La nuestra no fue la Java de Lu-Iehi o las canciones de amor a la Tierra de Israel; por lo menos no por ese entonces. La nuestra fue la Java de las Nashim Rokdot, la de At Jeruti (maravillosa versión hebrea del original de Moustaki “Ma Liberté”), la de Tfilat Iom Uledet, las historias del peluquero que desprecia a Arik Einstein y Los Beatles, o la que estampa la palabra puta en medio de su canción sobre la “hija del molinero”. La nuestra era la Java descarada e inconformista. La que reincidió unos años más tarde con Shir BeMataná, haciendo heroínas a las Lolas, las Solveig, o las Penélope. La que, ya adulta, cantó a sus padres jugando a las cartas con amigos en la terraza, o la que compartió su pérdida cuando ya no tuvo padres para contarles cómo estuvo la función. Java ha sido parte de nuestras vidas, y sus canciones parte de nuestra conversación.

En alguna de las casas de nuestra familia ahora extendida hay un libro de su show Shir BeMataná, ya un poco desvencijado, con las letras y fotos del espectáculo: está autografiado por Java… ¡tres veces! la última para los ochenta años de mi madre. Fue en el Teatro Ierushalaim en abril 2015. Seis años más tarde, pandemia por medio, Java sigue cantando. Cada vez más íntimo y despojado, cada vez más personal, cada vez más balada, más femenino. Llena cada show pero ahora ya somos todos adultos o sencillamente, viejos, con algunas excepciones para matizar.

Yo vi y escuché a Java en vivo por primera vez en 1977, en el Día del Estudiante en la Universidad de Tel-Aviv, en un pequeño teatro. Veinte años más tarde la vimos en el Cine Plaza, muy fuera de contexto, como si fuera una estrella de multitudes; ella, que siempre parece cantar para uno. La recuperé en su mejor versión años más tarde, en dos oportunidades: en Kfar Saba y en Ierushalaim, con su público, el israelí. Es que ella es, tal vez junto con Shlomo Artzi, lo más genuinamente israelí que uno pueda encontrar.

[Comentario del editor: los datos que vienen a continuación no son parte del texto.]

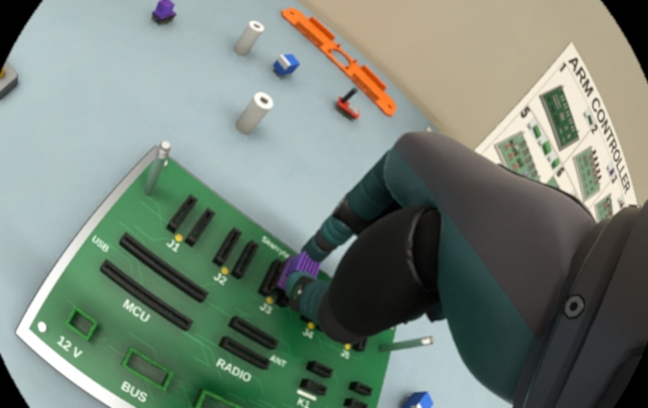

Cuando abre el concierto cantando Adaber Itjá uno sabe que está cantando para cada uno de nosotros. “Cuando estás muerto de cansancio, cuando las pesadillas persiguen tus sueños”, ella cantará para vos. En algún momento del show entonará Peraj Halilaj, y todos suspiraremos aliviados, porque todos, sin excepción, hemos tenido algo en torno a esa canción. A esta altura de su carrera, ha dejado de lado a las mujeres que danzan a través de las generaciones; su energía y su sensibilidad están puestas en la intimidad de los sentimientos, esos que ella comparte con nosotros, sus devotos seguidores. Si es sábado, ella, israelí laica y de izquierda si las hubo, cerrará su show indefectiblemente con el final de la ceremonia de “Havdalá”: Shavua Tov, Shavua Tov. Ella, como el espíritu sabático, va con nosotros.

Con el anuncio de Serrat de su gira de despedida cunde esta noción de finales y cierres, de recuerdos y nostalgia. Así como la fiesta comenzó allá arriba, “subiendo la cuesta”, es tiempo de desandarla porque la fiesta se termina. Lo que uno puede intentar hacer es plasmar no sólo el recuerdo, porque al final de cuentas cada uno tiene y tendrá el suyo propio, sino el reconocimiento a la sensibilidad generosamente compartida. Serrat ya tendrá su momento.

Mientras tanto, a poco de comenzar febrero, es el turno de Java Alberstein, Ella sigue allí, y sus canciones de todas sus épocas quedarán para siempre. Más que como un legado, como ella misma lo titulara, como un regalo: una canción de regalo, shir bematana. Mi gratitud es hacia ella en cuyas canciones fijé tantos momentos inolvidables de mi vida, pero sobre todo a mis padres que aquella mañana de febrero de 1972 nos contaron y compartieron acerca de la pequeña cantante que habían descubierto en Yaffo.